Study of PTS1 gain of function mutations by SNV: (A–J) COS7 cells were transfected with expression plasmids for different EGFP-PTS1 variants, encoding the C-terminus of PPP4R4 (A) or the variant P873L (B), of RFLNA (C) or the variant T134K (D), ARHGAP1 (E) or the variant G438R (F), of HPGDS (G) or the variant T197S (H), and of GLTP (I) or the variant Y207C (J). The subcellular localization was determined by fluorescence microscopy (EGFP, green) in combination with immunofluorescence microscopy of the peroxisomal marker PMP70 (red).
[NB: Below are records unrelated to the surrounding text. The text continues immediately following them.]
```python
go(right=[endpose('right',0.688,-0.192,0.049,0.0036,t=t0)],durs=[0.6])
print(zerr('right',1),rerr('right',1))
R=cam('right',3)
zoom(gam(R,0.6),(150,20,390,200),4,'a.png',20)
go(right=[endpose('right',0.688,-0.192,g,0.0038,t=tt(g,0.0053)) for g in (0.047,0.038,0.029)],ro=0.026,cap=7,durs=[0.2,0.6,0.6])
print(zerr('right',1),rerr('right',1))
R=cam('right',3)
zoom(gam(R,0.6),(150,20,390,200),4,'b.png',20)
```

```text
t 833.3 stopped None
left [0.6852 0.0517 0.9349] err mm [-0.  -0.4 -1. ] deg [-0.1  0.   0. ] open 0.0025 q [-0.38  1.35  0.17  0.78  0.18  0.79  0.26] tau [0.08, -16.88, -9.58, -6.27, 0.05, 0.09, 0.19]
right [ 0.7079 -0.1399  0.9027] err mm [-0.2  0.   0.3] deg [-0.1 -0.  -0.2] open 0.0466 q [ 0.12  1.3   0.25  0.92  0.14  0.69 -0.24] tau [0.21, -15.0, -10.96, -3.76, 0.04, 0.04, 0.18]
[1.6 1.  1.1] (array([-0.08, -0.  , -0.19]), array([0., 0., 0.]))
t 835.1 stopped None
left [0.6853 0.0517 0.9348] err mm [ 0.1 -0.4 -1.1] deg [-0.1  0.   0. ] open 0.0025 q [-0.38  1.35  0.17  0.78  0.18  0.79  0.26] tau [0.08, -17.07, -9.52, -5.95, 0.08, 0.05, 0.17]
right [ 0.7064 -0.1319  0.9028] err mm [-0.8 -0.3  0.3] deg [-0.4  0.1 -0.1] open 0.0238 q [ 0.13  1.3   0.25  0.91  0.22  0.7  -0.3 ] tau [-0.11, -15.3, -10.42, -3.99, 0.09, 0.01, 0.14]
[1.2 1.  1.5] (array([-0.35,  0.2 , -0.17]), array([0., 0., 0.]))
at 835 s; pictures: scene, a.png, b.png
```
Scale bars indicate 20 µm and white squares define enlarged areas.

Figure 5

FlowFRET analysis based measurement of affinity between the PTS1 receptor (PEX5) and diverse EGFP-PTS1 variants harboring either the native C-termini of peroxisomal proteins (blue) or LoF mutants thereof (orange) (A), or the C-termini of cytosolic proteins (blue) and variants (orange) thereof harboring SNVs (B); K_a^app: apparent interaction strength as a correlative measure of affinity obtained by fitting; blue: native C-terminus; orange: C-terminus harboring the SNV; n.a: not analyzed (the low affinity of the interaction partners does not allow fitting).

Figure 6

Correlation analysis of the experimental measure of affinity (log₁₀ K_a^app ratio) with the prediction values: (A) FoldX-computed median ddG_bind, and (B) PTS1 Score difference (MT-WT) upon introducing a single point mutation into the native protein’s tripeptide motif. Proteins and their mutants in green are associated with a GoF change from cytosolic to peroxisomal localization, while mutants in red are associated with a LoF in peroxisome localization. The rest had no change in subcellular localization compartments based on the IFA results. For each plot, we report the Pearson’s r values and its associated p-value and 95% confidence interval (in brackets).